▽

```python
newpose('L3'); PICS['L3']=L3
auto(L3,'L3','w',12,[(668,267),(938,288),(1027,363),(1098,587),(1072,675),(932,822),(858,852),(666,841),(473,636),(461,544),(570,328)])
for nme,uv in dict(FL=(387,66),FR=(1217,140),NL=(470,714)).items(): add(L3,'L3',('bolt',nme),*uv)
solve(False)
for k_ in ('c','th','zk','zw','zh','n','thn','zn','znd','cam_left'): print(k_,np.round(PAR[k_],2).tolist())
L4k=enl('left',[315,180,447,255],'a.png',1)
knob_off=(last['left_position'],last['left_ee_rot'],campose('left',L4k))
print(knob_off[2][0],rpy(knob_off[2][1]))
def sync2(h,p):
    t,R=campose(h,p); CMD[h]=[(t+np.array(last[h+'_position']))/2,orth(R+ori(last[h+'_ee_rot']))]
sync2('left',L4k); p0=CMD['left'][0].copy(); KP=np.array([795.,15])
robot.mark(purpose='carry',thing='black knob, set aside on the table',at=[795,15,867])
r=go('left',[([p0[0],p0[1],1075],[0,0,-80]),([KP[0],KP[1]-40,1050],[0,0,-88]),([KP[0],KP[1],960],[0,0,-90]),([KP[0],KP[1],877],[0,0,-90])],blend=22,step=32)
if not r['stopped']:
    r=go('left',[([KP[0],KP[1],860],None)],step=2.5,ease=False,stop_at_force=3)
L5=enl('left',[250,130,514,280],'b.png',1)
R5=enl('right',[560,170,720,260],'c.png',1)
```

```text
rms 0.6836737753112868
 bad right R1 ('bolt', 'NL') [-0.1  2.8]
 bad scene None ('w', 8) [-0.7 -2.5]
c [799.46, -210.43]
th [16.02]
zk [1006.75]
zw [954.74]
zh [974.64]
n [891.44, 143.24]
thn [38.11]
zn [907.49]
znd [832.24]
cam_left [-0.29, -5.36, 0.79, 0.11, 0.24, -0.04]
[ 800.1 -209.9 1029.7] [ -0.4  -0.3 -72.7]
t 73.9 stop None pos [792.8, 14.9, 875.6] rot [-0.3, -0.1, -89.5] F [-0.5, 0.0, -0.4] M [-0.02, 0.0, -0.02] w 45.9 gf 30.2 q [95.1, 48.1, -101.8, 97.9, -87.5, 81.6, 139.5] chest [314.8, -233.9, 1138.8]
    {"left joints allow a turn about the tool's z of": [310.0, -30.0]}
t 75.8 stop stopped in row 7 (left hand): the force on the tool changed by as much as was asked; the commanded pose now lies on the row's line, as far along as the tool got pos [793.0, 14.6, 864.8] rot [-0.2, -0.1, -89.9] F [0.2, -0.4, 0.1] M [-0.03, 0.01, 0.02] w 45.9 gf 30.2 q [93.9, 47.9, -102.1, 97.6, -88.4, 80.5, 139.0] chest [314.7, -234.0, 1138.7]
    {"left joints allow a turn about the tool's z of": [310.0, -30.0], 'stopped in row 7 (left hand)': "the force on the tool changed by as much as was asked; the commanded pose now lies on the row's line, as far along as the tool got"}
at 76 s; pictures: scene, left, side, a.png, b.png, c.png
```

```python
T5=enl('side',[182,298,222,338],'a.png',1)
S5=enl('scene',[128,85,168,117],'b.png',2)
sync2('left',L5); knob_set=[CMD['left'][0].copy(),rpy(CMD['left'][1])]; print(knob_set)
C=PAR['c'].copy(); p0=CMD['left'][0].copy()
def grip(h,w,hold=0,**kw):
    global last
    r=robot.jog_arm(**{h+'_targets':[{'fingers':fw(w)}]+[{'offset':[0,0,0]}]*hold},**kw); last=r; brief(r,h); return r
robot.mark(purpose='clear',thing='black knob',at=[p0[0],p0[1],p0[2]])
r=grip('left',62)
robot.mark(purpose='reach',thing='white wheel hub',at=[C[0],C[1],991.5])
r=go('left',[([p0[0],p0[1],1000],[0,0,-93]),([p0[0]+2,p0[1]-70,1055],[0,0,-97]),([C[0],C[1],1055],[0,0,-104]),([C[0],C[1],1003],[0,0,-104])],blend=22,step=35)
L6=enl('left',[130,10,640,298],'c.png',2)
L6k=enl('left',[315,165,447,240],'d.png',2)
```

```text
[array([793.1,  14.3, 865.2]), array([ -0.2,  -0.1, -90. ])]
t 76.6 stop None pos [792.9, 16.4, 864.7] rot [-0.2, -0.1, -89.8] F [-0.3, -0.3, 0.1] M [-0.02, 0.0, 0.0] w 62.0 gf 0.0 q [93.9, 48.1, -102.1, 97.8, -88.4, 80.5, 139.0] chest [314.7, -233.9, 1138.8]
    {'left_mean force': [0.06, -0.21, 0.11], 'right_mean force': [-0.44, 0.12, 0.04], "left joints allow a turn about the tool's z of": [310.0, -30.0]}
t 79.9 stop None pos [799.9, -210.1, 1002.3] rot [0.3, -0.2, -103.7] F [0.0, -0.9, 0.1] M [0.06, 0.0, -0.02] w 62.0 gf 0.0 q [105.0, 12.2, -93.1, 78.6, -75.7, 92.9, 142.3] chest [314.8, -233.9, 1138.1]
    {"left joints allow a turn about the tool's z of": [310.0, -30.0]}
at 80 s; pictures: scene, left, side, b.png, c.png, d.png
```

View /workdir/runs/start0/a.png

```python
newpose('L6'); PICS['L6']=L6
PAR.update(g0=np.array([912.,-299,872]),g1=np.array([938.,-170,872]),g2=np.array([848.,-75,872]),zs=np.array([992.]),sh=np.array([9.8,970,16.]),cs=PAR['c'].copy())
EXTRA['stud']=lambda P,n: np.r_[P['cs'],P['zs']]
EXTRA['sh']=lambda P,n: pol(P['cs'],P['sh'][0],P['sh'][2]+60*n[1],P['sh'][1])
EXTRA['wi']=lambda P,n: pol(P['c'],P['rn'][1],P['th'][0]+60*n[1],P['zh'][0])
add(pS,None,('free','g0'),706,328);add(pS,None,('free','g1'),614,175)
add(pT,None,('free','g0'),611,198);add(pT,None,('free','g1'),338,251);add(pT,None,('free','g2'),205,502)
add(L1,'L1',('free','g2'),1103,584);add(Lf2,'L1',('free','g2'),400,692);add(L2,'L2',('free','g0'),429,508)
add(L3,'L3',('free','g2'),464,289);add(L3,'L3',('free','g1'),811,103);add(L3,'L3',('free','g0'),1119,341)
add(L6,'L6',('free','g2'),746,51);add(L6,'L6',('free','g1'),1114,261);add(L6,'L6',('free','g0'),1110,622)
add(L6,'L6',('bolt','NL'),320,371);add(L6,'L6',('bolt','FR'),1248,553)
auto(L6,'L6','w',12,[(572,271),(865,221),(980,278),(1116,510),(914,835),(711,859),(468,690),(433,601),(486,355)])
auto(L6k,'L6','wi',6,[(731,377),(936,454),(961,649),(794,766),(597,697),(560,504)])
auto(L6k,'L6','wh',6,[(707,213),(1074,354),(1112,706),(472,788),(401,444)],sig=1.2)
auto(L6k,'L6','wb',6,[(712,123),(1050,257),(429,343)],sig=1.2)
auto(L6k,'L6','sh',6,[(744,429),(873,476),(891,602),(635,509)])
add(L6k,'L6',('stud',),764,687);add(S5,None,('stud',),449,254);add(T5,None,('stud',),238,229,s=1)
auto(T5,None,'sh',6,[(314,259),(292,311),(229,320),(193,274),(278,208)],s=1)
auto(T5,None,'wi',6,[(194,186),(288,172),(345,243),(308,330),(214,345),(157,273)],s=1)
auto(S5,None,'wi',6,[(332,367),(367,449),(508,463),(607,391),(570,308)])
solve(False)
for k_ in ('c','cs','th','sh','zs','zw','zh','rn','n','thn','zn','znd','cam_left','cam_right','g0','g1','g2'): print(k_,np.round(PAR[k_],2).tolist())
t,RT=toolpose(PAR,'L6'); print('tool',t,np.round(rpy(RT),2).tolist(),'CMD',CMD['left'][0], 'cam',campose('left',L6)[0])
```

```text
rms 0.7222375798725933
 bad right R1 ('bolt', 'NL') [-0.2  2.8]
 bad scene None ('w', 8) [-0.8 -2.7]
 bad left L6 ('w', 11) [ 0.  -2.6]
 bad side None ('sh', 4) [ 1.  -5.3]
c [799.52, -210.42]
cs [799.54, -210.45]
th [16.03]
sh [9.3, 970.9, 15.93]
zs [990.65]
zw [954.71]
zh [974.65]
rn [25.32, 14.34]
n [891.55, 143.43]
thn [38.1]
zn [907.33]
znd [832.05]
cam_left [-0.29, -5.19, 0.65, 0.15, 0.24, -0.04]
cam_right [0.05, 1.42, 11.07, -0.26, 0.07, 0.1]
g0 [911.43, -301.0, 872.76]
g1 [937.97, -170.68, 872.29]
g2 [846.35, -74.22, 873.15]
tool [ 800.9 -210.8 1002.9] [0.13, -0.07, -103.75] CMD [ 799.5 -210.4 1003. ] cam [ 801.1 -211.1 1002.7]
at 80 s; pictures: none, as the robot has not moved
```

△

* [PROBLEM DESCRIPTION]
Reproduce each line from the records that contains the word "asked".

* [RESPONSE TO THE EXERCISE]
t 75.8 stop stopped in row 7 (left hand): the force on the tool changed by as much as was asked; the commanded pose now lies on the row's line, as far along as the tool got pos [793.0, 14.6, 864.8] rot [-0.2, -0.1, -89.9] F [0.2, -0.4, 0.1] M [-0.03, 0.01, 0.02] w 45.9 gf 30.2 q [93.9, 47.9, -102.1, 97.6, -88.4, 80.5, 139.0] chest [314.7, -234.0, 1138.7]
    {"left joints allow a turn about the tool's z of": [310.0, -30.0], 'stopped in row 7 (left hand)': "the force on the tool changed by as much as was asked; the commanded pose now lies on the row's line, as far along as the tool got"}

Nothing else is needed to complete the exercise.